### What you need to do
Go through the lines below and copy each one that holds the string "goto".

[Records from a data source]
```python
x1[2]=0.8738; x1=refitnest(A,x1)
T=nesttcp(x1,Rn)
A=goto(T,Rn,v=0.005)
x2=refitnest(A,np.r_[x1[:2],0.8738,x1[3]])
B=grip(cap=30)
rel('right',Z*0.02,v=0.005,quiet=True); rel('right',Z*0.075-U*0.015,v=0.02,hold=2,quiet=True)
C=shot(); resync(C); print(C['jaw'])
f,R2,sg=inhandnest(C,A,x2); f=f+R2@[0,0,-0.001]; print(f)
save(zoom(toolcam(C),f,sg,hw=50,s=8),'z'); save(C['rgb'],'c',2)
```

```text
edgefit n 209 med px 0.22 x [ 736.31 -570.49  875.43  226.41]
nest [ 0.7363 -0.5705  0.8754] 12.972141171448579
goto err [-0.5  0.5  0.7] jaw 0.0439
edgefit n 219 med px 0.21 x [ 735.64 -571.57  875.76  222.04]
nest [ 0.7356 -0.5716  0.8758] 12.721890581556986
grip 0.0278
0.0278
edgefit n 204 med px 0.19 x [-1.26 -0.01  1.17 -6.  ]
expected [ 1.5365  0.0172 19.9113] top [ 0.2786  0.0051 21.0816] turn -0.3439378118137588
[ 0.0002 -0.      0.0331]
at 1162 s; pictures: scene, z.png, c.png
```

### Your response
A=goto(T,Rn,v=0.005)
goto err [-0.5  0.5  0.7] jaw 0.0439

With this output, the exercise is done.